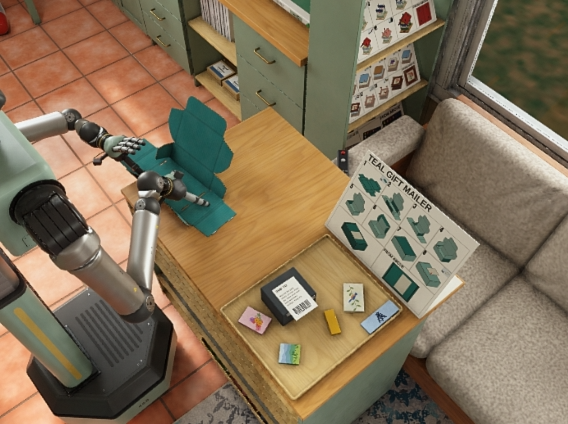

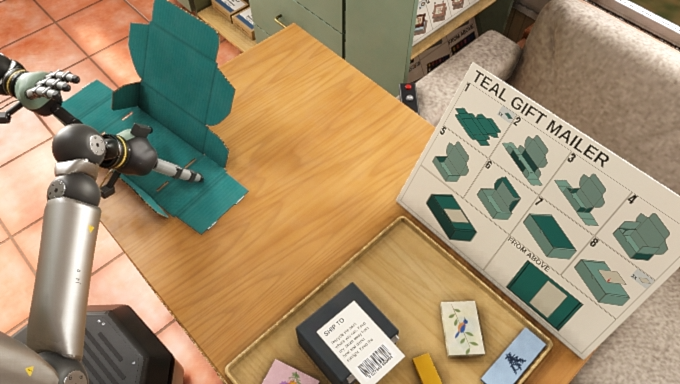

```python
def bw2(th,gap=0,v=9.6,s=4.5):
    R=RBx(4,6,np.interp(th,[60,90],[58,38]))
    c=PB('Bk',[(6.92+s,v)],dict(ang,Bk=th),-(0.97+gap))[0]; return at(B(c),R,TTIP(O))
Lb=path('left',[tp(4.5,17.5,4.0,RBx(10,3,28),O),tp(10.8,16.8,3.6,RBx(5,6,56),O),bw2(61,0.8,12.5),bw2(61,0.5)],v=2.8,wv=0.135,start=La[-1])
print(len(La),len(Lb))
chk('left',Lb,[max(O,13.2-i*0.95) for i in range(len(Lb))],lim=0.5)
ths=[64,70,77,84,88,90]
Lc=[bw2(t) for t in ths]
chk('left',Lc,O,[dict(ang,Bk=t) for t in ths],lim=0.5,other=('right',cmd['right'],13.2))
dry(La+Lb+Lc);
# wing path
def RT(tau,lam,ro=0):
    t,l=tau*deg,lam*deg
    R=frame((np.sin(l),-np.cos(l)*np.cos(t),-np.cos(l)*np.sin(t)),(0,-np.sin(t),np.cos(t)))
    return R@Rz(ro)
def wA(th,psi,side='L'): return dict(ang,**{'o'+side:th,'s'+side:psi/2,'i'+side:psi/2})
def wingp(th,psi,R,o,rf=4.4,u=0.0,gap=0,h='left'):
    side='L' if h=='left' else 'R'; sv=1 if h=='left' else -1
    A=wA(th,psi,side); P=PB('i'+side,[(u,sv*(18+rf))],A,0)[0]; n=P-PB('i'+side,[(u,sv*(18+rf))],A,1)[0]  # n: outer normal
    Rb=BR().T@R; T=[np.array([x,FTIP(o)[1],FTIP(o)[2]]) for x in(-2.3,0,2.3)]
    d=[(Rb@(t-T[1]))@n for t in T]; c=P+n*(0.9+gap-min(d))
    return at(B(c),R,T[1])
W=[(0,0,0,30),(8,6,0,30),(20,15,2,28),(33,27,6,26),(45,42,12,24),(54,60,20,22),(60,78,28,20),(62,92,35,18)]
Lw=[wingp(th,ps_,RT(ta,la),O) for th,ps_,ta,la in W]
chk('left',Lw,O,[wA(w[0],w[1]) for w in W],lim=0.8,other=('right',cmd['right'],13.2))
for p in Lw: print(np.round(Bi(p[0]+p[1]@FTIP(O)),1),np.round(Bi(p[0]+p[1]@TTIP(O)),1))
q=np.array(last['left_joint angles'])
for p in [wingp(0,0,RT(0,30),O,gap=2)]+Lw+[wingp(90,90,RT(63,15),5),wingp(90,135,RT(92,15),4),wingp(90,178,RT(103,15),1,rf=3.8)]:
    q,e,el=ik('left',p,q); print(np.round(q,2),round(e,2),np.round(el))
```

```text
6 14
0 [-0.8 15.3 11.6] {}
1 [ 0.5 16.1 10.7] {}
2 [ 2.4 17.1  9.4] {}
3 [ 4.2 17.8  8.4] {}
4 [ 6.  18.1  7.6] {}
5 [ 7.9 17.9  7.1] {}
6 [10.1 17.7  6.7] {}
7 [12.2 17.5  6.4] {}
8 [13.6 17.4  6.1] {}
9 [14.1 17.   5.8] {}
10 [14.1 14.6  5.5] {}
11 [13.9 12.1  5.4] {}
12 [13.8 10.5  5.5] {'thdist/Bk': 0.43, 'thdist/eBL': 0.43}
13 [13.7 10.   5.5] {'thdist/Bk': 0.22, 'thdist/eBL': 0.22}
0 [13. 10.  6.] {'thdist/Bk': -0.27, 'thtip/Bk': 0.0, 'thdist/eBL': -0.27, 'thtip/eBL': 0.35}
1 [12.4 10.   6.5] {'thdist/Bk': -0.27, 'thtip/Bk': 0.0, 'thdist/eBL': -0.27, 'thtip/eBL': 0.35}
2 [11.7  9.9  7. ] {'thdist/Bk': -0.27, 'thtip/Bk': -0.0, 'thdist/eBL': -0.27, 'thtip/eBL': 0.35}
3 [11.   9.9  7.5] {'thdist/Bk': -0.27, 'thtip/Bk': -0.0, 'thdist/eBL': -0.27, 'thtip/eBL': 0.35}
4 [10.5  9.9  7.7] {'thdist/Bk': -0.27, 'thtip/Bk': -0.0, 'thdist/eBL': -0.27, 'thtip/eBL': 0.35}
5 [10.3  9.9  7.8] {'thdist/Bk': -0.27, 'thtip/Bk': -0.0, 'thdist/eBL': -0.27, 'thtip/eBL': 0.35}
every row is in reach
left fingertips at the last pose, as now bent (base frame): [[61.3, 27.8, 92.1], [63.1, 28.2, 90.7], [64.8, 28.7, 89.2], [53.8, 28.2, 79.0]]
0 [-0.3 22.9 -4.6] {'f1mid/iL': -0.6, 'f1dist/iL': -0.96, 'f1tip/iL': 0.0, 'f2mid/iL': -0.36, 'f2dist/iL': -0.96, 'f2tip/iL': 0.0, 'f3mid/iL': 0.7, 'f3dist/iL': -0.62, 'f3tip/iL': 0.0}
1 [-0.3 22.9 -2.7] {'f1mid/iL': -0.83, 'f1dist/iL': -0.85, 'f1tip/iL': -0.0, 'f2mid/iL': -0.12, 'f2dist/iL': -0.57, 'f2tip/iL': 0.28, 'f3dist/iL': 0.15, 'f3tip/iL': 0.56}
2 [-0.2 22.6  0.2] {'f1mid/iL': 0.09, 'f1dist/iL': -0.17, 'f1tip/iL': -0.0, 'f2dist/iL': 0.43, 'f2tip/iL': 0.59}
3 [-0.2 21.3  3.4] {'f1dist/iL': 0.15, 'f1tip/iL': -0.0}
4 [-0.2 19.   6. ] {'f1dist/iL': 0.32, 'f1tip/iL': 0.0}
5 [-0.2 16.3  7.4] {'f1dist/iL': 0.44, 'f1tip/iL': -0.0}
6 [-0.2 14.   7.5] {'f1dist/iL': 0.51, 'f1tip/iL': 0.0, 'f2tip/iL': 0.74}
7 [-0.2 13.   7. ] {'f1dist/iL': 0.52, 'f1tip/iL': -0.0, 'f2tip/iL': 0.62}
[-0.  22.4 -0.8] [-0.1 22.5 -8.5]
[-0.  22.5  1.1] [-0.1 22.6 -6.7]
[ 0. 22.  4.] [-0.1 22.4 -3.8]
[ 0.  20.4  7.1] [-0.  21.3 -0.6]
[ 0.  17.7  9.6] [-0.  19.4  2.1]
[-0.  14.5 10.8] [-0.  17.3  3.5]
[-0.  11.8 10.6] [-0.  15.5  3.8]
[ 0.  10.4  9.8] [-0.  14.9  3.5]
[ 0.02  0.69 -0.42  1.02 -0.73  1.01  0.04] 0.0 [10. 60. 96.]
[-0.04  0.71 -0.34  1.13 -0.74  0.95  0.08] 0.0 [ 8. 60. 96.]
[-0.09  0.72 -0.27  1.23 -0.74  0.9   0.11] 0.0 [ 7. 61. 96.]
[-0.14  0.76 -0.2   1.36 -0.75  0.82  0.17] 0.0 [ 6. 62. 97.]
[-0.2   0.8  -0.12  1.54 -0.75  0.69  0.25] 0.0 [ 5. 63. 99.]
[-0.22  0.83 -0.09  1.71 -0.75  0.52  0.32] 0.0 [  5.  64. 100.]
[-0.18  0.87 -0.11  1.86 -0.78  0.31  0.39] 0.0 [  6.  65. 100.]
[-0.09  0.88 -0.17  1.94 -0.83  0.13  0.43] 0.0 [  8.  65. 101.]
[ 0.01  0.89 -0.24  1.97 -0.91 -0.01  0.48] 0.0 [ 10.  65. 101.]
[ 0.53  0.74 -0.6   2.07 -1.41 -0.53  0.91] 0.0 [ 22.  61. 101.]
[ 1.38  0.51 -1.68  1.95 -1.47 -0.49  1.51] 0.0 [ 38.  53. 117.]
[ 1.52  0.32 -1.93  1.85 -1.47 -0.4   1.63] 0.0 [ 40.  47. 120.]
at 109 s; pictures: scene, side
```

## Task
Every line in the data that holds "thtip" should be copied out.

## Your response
0 [13. 10.  6.] {'thdist/Bk': -0.27, 'thtip/Bk': 0.0, 'thdist/eBL': -0.27, 'thtip/eBL': 0.35}
1 [12.4 10.   6.5] {'thdist/Bk': -0.27, 'thtip/Bk': 0.0, 'thdist/eBL': -0.27, 'thtip/eBL': 0.35}
2 [11.7  9.9  7. ] {'thdist/Bk': -0.27, 'thtip/Bk': -0.0, 'thdist/eBL': -0.27, 'thtip/eBL': 0.35}
3 [11.   9.9  7.5] {'thdist/Bk': -0.27, 'thtip/Bk': -0.0, 'thdist/eBL': -0.27, 'thtip/eBL': 0.35}
4 [10.5  9.9  7.7] {'thdist/Bk': -0.27, 'thtip/Bk': -0.0, 'thdist/eBL': -0.27, 'thtip/eBL': 0.35}
5 [10.3  9.9  7.8] {'thdist/Bk': -0.27, 'thtip/Bk': -0.0, 'thdist/eBL': -0.27, 'thtip/eBL': 0.35}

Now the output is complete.